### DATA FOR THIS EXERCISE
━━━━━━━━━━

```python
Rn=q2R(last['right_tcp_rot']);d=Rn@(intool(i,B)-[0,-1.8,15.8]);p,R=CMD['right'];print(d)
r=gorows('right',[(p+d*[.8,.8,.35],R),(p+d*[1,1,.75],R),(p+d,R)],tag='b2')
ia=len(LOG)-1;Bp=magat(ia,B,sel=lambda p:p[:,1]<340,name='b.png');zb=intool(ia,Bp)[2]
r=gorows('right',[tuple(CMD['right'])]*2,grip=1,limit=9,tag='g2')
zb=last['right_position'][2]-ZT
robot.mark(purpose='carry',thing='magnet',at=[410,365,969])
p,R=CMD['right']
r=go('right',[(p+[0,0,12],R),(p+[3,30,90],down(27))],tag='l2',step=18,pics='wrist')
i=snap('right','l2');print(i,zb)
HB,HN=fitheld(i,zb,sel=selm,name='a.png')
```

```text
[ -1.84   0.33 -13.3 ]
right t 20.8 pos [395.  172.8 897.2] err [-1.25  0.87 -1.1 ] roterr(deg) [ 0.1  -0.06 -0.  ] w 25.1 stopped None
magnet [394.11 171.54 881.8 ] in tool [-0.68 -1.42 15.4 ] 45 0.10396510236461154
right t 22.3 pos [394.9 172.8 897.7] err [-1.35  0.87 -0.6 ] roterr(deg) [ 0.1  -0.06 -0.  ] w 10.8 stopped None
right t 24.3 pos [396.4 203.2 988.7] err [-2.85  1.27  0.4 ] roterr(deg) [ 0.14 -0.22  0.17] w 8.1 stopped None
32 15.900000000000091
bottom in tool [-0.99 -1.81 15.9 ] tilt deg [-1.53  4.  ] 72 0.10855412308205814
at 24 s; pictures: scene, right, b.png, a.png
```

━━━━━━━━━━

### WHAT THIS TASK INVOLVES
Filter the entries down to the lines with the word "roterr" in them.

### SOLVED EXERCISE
right t 20.8 pos [395.  172.8 897.2] err [-1.25  0.87 -1.1 ] roterr(deg) [ 0.1  -0.06 -0.  ] w 25.1 stopped None
right t 22.3 pos [394.9 172.8 897.7] err [-1.35  0.87 -0.6 ] roterr(deg) [ 0.1  -0.06 -0.  ] w 10.8 stopped None
right t 24.3 pos [396.4 203.2 988.7] err [-2.85  1.27  0.4 ] roterr(deg) [ 0.14 -0.22  0.17] w 8.1 stopped None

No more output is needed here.